Here’s another revealing chart on how much NPK we are applying on every hectare of arable land. Some countries are a lot more liberal than others:
It will be interesting to see how these amounts change over time as precision application systems become more common. The Mississippi watershed nitrogen run-off issue in the U.S. will certainly drive this, as will increasing price. The billion-dollar question: how high does anhydrous price have to go before it becomes a no-brainer for every farm to change application practices?
The other tech to throw at this is microbe-based soil amendments. They’ve been around a long time, but they have struggled to show success outside the lab. Apparently there are a lot more natural microbes in the soil than we ever thought. They react in different ways to introduced microbes in different soil types and environmental conditions. So differently, that it’s impossible to guarantee consistent results.
There are a few startups with ideas to solve this problem. One of them, Kula Bio, has figured out how to give microbes an energy source which allows them to work even in the harshest and depleted environments. The microbes build up energy stores in certain conditions and can sequester nitrogen. Instead of only surviving for days like most microbes, Kula’s can survive and thrive for weeks and can feed plants small amounts of nitrogen over time.
Whether Kula and other microbial technologies can replace a significant portion of synthetic fertilizers is an open question. It will ultimately come down to the price of the fossil fuels used to make synthetics. We suspect the Haber-Bosch process is far from reaching the end of its value as an important tool to feed the world.
Briefly
John Deere, which officially launched its fully autonomous tractors at CES in Las Vegas in January, says it will have between 10 and 50 of them running in tillage operations by the fall, primarily in the U.S. upper Midwest.

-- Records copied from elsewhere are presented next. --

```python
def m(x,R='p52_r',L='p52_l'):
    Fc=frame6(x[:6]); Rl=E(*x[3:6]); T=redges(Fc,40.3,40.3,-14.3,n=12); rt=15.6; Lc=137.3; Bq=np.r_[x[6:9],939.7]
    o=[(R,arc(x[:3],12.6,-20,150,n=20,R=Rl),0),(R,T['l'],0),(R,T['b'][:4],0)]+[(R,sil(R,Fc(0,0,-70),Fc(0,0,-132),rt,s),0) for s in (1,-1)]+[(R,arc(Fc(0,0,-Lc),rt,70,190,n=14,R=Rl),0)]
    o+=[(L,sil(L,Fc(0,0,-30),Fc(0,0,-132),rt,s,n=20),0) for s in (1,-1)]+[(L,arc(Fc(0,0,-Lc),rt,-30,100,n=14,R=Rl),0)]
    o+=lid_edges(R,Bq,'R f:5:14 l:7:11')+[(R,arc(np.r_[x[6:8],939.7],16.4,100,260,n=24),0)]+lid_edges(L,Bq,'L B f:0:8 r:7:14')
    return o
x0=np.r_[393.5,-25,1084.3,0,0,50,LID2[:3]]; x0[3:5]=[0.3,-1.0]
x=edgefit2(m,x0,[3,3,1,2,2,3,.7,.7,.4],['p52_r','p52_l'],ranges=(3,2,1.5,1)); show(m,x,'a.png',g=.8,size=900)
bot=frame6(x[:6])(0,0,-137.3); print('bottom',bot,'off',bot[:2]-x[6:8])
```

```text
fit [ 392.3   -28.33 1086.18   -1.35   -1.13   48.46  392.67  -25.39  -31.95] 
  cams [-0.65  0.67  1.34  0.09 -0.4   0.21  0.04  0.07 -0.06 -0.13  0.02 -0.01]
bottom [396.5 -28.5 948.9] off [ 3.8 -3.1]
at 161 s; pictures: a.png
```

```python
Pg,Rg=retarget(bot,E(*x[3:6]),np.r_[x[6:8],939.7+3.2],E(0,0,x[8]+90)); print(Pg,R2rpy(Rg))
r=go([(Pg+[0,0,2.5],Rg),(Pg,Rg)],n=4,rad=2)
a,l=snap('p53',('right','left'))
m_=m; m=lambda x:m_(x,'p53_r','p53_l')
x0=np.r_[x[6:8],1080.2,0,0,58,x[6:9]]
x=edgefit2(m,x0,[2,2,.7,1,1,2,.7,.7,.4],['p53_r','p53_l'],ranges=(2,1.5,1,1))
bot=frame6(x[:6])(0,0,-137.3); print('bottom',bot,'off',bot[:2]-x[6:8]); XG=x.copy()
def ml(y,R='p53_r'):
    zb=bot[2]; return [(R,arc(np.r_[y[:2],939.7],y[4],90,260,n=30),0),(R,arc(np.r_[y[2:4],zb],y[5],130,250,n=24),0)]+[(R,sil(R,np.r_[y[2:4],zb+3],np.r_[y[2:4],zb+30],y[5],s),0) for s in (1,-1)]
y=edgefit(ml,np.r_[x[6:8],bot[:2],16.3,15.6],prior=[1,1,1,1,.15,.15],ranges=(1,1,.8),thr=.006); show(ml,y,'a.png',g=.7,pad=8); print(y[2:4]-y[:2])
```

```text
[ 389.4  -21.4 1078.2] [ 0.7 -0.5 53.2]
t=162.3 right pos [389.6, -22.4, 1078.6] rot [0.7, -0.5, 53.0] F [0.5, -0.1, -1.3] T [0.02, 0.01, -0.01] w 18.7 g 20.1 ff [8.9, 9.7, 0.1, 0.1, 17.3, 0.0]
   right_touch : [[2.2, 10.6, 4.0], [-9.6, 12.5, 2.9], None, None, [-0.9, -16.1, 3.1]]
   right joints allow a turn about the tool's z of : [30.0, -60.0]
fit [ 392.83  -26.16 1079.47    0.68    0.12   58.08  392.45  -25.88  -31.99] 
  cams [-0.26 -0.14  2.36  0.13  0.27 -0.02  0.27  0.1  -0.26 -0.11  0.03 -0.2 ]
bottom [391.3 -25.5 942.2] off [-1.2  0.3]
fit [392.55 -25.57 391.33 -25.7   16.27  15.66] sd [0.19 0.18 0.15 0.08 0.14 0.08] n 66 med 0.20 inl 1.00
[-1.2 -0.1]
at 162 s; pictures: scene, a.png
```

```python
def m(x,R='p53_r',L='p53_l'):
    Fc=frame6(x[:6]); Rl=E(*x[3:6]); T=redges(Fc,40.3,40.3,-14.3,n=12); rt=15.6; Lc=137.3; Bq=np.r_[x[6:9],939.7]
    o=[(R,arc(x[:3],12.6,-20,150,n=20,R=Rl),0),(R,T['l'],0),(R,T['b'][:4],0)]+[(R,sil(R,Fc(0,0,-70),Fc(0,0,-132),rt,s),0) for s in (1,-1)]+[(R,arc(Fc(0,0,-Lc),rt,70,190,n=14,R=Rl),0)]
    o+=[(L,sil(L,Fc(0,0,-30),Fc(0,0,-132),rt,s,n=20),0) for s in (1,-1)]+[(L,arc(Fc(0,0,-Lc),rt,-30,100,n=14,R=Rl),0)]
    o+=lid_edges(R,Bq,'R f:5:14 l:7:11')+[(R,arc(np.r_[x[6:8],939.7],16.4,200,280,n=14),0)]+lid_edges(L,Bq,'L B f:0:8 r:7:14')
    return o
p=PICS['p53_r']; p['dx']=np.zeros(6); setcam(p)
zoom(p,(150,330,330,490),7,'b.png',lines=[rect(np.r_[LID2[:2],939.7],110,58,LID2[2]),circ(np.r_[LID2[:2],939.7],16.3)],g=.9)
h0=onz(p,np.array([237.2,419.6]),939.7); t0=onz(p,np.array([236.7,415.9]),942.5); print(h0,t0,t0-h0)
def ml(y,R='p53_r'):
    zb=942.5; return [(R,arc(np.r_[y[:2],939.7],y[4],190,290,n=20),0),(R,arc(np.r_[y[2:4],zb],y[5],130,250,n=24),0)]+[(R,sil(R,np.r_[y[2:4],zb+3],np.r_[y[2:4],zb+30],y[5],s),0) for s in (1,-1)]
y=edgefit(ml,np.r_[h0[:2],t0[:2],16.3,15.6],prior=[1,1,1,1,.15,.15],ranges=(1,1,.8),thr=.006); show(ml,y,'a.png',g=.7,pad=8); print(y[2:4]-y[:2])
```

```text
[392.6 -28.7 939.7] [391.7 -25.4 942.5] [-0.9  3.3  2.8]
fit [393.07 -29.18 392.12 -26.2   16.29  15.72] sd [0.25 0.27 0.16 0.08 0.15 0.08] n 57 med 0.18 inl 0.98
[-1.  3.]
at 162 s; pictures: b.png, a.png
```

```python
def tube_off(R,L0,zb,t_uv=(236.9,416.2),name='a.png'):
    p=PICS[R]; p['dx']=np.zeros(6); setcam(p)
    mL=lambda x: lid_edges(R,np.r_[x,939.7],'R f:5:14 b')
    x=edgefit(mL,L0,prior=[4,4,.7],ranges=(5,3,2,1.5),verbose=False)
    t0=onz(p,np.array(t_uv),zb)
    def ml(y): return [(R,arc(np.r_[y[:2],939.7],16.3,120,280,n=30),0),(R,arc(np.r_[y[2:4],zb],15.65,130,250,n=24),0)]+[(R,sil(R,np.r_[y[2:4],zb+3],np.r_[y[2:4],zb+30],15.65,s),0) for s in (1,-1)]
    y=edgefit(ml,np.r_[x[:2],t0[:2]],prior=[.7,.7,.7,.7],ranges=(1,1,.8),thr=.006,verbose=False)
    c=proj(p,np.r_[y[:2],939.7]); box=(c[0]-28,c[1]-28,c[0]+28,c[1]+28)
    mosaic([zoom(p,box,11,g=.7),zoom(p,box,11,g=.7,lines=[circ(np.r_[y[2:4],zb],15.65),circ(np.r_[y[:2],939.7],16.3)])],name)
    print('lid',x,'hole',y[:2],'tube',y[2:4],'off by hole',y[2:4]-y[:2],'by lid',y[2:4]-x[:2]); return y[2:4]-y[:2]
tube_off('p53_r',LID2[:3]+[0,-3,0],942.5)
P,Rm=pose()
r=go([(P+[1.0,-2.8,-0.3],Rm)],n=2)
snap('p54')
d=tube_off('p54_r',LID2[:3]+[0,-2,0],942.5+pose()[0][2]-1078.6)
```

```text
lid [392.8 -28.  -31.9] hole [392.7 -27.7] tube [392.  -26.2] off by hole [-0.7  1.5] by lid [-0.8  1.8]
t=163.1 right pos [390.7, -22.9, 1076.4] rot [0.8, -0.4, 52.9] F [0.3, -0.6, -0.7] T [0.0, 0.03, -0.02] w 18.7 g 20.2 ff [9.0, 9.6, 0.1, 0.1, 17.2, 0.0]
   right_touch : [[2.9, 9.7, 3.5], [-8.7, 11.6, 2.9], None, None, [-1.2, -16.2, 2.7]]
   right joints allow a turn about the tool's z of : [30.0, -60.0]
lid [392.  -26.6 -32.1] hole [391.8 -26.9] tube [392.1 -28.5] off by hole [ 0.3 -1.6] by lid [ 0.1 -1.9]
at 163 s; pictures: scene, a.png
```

CIBO Technologies recently partnered with grain trading platform Bushel to create a Carbon Bridge program intended to reduce risk for U.S. growers switching to regenerative agriculture practices. Bushel will provide digital infrastructure that can streamline and speed up the process of joining a carbon program for farmers. The program encourages farmers to use regenerative farming practices which sequester carbon and ensures that farmers get paid quickly for making this switch.
Australian startup Rubens Technologies has developed a promising technology to help fruit growers time harvesting more precisely and reduce waste. The company combines a hand-held scanner with machine learning analytics to assess fruit pre- or post-harvest and obtain real-time information. It is the non-intrusive nature of the assessments which is the innovation, according to CEO and Co-Founder Daniel Pelliccia.
Deals
Israeli-based SupPlant has raised $27 million for its irrigation tech platform. Red Dot Capital Partners led the round. Menomadin Foundation, Smart-Agro Fund, Mivtach Shamir, Deshpande Foundation, PBFS, Boresight Capital and Maor Investments also participated. The new money will be used to grow SupPlant’s on-farm sensor system designed to help farmers increase yields through optimized water usage.